Intitulado Canção de Marear e com o seguinte intróito, Que sonharia? / Não sei… Mas via… (de A. Damasceno Ferreira), vejamos a parte inicial do poema: I // Eu sempre via, / pálida e fina, / a alva menina / dos olhos verdes… // Ou na sacada, / que ao sol sorria, / ou na janela / ensolarada / da casa antiga, / – eu sempre via, / pálida e só, / a alva menina / dos olhos verdes / triste, tão triste / de fazer dó… (…)
Trabalhado em redondilhas menores de quatro sílabas, este poema, também, não traz o rigor formal de pausar-se em estâncias controladas pela quantidade fixa de versos estróficos. Versejando de tal maneira, alguns de seus estudiosos o teriam rotulado como Neo-Clássico ou Neo-Árcade, provavelmente, na tentativa de creditarem a produção desses poemas à Geração de 45. No entanto, outros neos e ismos lhe servirão de rótulo, face ao talento experimentalista de A. Brant Ribeiro que se aplicou tão magistralmente a outros estilos, apesar de como autor nunca haver demonstrado preocupação alguma quanto a seu enquadramento em qualquer escola literária.
Segunda fase:
A segunda fase traz em seu bojo a continuidade dos exercícios poéticos de puro lirismo, com magistrais variações entre o Romantismo e o Simbolismo. Assim, podemos encontrá-lo no poema belamente intitulado Minha Ânfora de Argila, aqui exibido em seus versos iniciais: Não sei se ela nasceu, como Afrodite, / das ondas verdes, musicais do mar… // Não sei se ela nasceu, como Afrodite, / toda vestida de sargaços verdes, / de brumas tênues ou de pálido luar… // Eu sei é que a minha ânfora de argila trouxe, / no ritmo envolvente e voluptuoso e doce / de suas curvas amplas e redondas, / a suave lembrança musical das ondas… // Não sei se ela nasceu, vestida de águas verdes, entre canas aquáticas e cisnes brancos, / como um lótus num lago solitário…
Uma rica profusão de imagens codificadas em símbolos velados por brumas tênues e o poeta à cata de um ritmo próprio, oscilando entre versos decassílabos e versos de maior amplitude silábica, tentando libertar-se das amarras rítmicas da poesia tradicional.
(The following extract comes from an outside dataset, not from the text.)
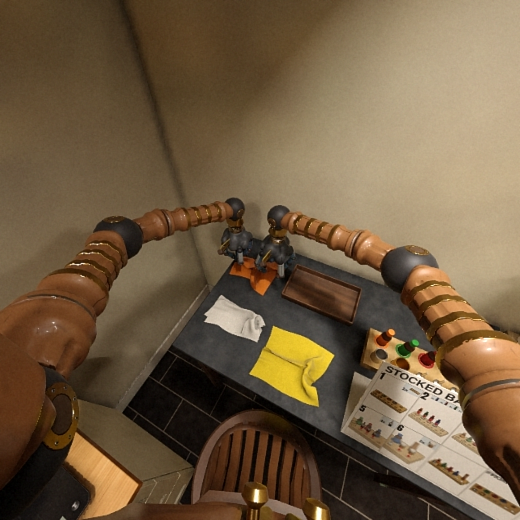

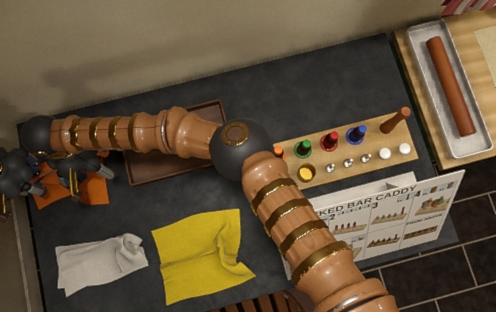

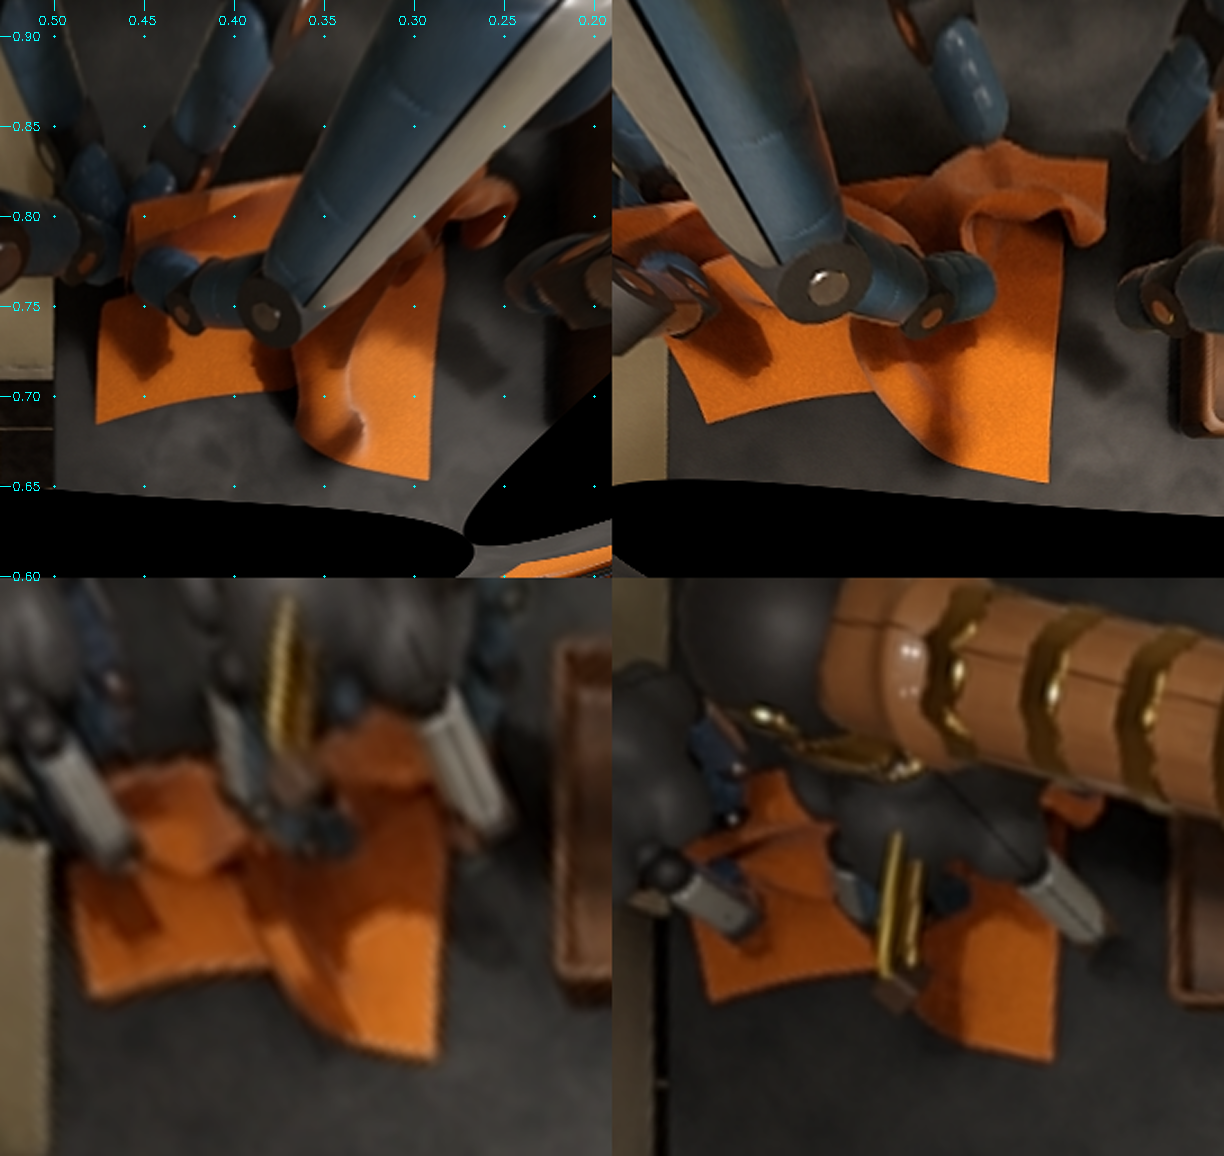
Estaria o poeta, assim, praticando o Neo-Simbolismo?
Terceira fase:
Na terceira fase, constataremos a evolução de A. Brant Ribeiro exercendo o pleno domínio técnico de sua poeticidade, com modulações de sonoridade agradabilíssima e uso de palavras escolhidas à força de uma habilidade amadurecida pela competência do verdadeiro Mestre em que se tornaria o nosso grande Poeta. Senão, vejamos este: Fair Deal // A thing of beauty is a joy for ever (Keats) /// Vende, amigo, o precioso e loiro pão / que em tua mesa humílima sobrou… // E compra depois, com a pequenina moeda / obscura de tua louca transação, / a flor supérflua, inútil, mas bela, / aquela, justamente aquela / que tanto te encantou!
Asserções de que este poema tenha sido escrito aos dezoito anos de idade carecem de pesquisa mais rigorosa, sem admitirmos questionamentos quanto à extraordinária competência técnica do saudoso Mestre. Melhor será não atentarmos a datas e valorizarmos o conjunto de sua encantadora Poesia.
Então, vejamos o estupendo Epigrama sem Alma e sem Destinação /// Ela chegou alígera, passo de garça, / cheia de luz, cheia de sol, cheia de graça, / borboleteando sua sombra pelo chão… / Parou; / e sobre a rua a sua sombra longa se espalmou… // Um fio irônico de sol, então, / fendendo, rápido, o cristal do ar, / teso, reto, perpendicular, / espetou sua sombra na lâmina do chão… // O fio de luz, por ironia, / fincou, no chão vadio, a sombra neutra e baça / da que era cor, da que era sol, da que era graça, / tal como um alfinete espetaria / qualquer inseto sem valor / na cartolina ilustre e fria / de algum bizarro colecionador… //// {Suplemento Literário do Jornal do Povo, Ano II Números 6 e 7 página 3 Setembro-1951}. ///
Assim, teríamos o Neo-Romantismo de A. Brant Ribeiro, a esbanjar recursos semânticos e imaginação verbal de técnica impecável, em que exibe aliterações, coliterações e quiasmos magníficos, contidos em linossignos que se pautam em uma ritmopeia primorosa.
Quarta fase:
Na quarta fase, conheceremos o Poeta que se mostra sob o heterônimo Álvaro Bruno. A partir deste enfoque, atentaremos à singularidade dos poemas em que o extraordinário poeta A. Brant Ribeiro se ocultou, decerto por motivos justíssimos, àquela época, em 1951, quando palavras que pudessem ocasionar estranheza aos conceitos religiosos, impostos a um país não laico, poderiam ocasionar um dano irreparável ao autor, cujo convívio com o lado eclesiástico da sociedade se fazia impositivo. Então, Flor Da Morte, Versículos para Meu Túmulo e Poema dos Olhos Dissolutos seriam poemas profanos, na concepção Neo-Barroca e assumiriam um caráter pagão indesejável ao nosso Poeta. Vejamos o Poema dos Olhos Dissolutos /// Frutos ou pomos, meus olhos ficaram, / no galho impúbere, / apenas para, do cimo propício, mirar teu corpo / feito de jade e de jejuns. // O ázimo do teu seio e o dízimo do teu ventre, / como seriam, vistos do alto? // Procurei meus olhos para sabê-lo… // Mas, porque ficaste, entre esmeraldas, / amaciando a relva e ungindo as flores, / meus olhos no chão fui encontrá-los, // comungando o ázimo do teu seio, / esmolando o dízimo de teu ventre. ///
Ostentando a mesma performance poética do A. Brant Ribeiro já maduro e sem limitações técnicas, Álvaro Bruno concentra em suas palavras requintadas o que de melhor poderíamos aguardar de um Poeta, Mestre por excelência na arte do poetar: melopeia, fanopeia e logopeia sob pleno domínio, para gáudio dos seus leitores e do quase desconhecido Autor, que meritoriamente vem a patronear esta Cadeira de número 32, que ora lhe dedica este humilde discípulo, com o carinho de quem conviveu com ele e chorou seu passamento, como quem chorasse a morte de um Pai Intelectual, em 19 de fevereiro de 1971, quando faltava, exatamente, um mês para a completude de seus sessenta e dois anos de idade.
O ano de 2010 foi o Ano do Centenário de Nascimento de Antônio Brant Ribeiro e ouso reclamar: que a Cidade de Ponte Nova e/ou o Estado de Minas Gerais, especialmente, venham a render-lhe o devido e tão merecido Tributo!